PER 2026 : fiscalité et nouveaux plafonds, ce qui change
Des évolutions s’appliquent au Plan d'Épargne Retraite (PER) en 2026. Tour d'horizon de ce qui change concrètement pour les épargnants.
Plafonds PER 2026 : combien pouvez-vous déduire de vos impôts ?
L'un des atouts majeurs du PER est la déduction fiscale des versements volontaires. En versant sur votre plan épargne retraite, vous réduisez directement votre revenu imposable, dans la limite d'un plafond annuel. Ce plafond évolue chaque année en fonction du PASS.
Le nouveau Plafond Annuel de la Sécurité Sociale (PASS) 2026
Depuis le 1er janvier 2026, le PASS est fixé à 48 060 €, en hausse de 2 % par rapport à 2025 (47 100 €). Cette revalorisation, alignée sur l'évolution du salaire moyen, entraîne mécaniquement une hausse des plafonds de déduction du PER pour tous les épargnants, qu'ils soient salariés ou travailleurs non salariés.
Le plafond de déduction pour les salariés
Pour les salariés et fonctionnaires, le plafond de déduction en 2026 est égal au plus élevé des deux montants suivants :
- 10 % des revenus professionnels de l'année 2025 (nets de cotisations sociales déductibles), pris au maximum sur 8 fois le PASS 2025 ;
- ou 10 % du PASS 2026, soit un plancher de 4 806 € pour les revenus modestes.

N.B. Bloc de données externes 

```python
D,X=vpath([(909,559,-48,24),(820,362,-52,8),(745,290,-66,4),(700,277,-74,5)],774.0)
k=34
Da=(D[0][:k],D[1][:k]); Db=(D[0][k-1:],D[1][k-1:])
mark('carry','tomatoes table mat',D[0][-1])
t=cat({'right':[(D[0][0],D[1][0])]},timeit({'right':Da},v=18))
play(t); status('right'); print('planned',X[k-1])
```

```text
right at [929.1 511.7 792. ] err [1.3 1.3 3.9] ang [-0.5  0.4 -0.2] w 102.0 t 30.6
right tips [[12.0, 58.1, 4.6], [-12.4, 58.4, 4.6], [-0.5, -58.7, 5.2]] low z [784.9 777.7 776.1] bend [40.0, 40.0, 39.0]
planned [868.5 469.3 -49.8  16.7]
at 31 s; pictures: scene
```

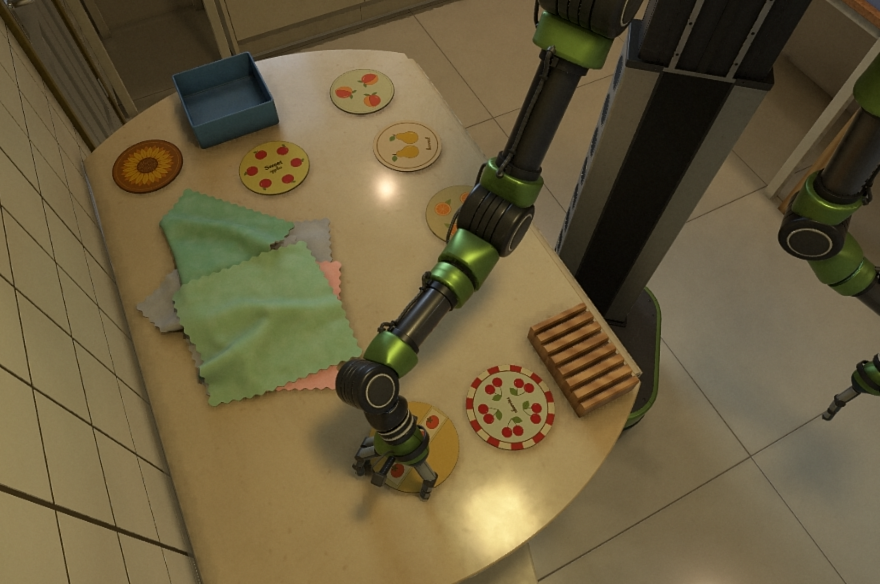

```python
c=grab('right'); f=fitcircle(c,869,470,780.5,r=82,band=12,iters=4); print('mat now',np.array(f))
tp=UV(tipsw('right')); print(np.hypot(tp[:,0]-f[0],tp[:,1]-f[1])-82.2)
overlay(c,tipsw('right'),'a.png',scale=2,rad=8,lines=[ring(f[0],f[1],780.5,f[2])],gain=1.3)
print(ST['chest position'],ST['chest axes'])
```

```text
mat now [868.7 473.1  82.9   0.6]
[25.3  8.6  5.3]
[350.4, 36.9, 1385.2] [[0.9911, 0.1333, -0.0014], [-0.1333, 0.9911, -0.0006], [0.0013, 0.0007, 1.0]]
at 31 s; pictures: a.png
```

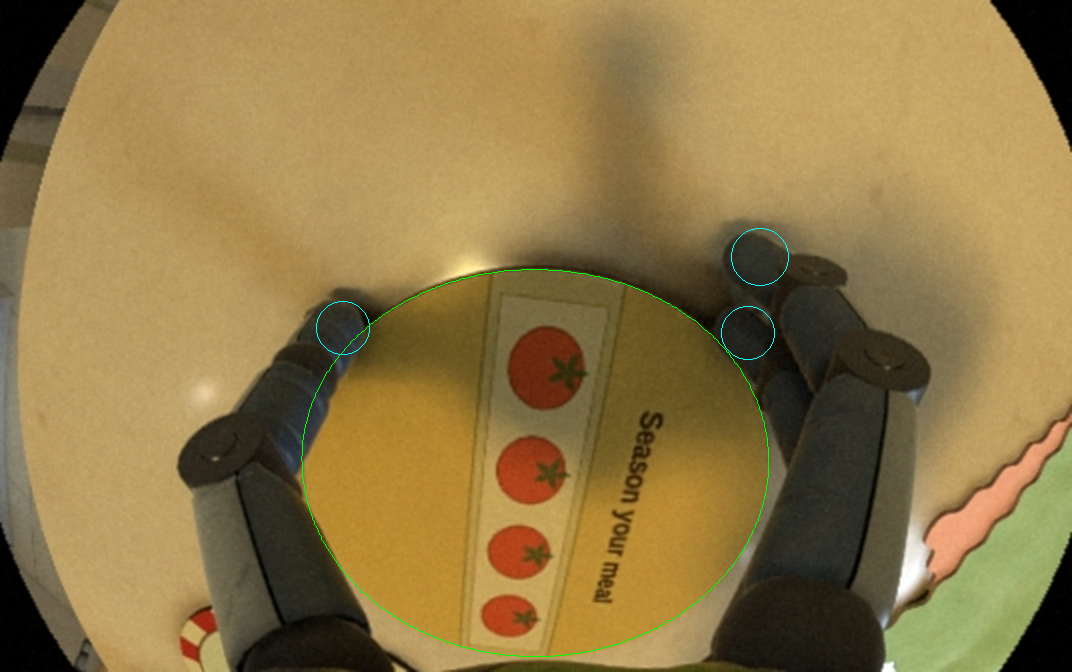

Le plafond maximum de déduction est de 38 448 € en 2026.
💡 Exemple : un salarié percevant 75 000 € de revenus annuels nets peut déduire jusqu'à 7 500 € de versements sur son PER, réalisés en 2026 (sur la base de ses revenus 2025).
Le plafond spécifique pour les TNS (Travailleurs Non Salariés)
Les travailleurs non salariés (indépendants, professions libérales, gérants...) bénéficient d'un régime de retraite obligatoire souvent moins favorable que celui des salariés. En contrepartie, la loi leur accorde un plafond de déduction PER plus élevé.
En 2026, ce plafond intègre deux composantes cumulatives :
- 10 % du bénéfice imposable de l'année 2025, dans la limite de 8 PASS (soit 10 % × 384 480 € max)
- +15 % de la fraction du bénéfice comprise entre 1 et 8 PASS (soit entre 48 060 € et 384 480 €)
Au total, le plafond TNS peut atteindre 88 911 € en 2026, ce qui fait du PER un levier de défiscalisation particulièrement puissant pour les indépendants fortement imposés.
| Profil | Plafond 2025 | Plafond 2026 |
|---|---|---|
| Salarié / fonctionnaire (haut revenu) | 37 680 € | 38 448 € |
| Salarié (plancher revenus modestes) | 4 710 € | 4 806 € |
| TNS (maximum) | ~87 170 € | ~88 911 € |
Plafonds indicatifs, calculés sur la base du PASS en vigueur. Vérifiez votre avis d'imposition pour connaître votre plafond personnalisé.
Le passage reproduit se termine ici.